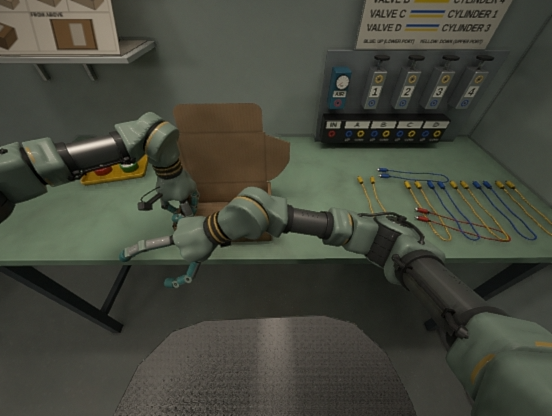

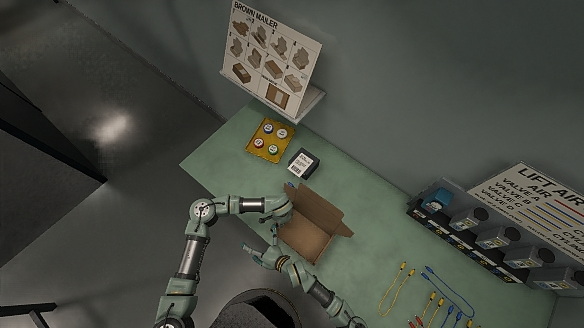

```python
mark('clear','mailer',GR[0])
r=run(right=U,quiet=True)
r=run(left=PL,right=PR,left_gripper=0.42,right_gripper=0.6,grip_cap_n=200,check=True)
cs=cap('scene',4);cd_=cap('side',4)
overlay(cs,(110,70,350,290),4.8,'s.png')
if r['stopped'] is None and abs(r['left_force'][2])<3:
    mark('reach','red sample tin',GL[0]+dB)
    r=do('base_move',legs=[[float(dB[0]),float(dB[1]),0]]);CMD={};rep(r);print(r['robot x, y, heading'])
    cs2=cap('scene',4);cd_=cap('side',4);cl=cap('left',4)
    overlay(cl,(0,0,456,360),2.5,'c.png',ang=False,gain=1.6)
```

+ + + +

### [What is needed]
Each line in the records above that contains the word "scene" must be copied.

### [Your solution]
cs=cap('scene',4);cd_=cap('side',4)
    cs2=cap('scene',4);cd_=cap('side',4);cl=cap('left',4)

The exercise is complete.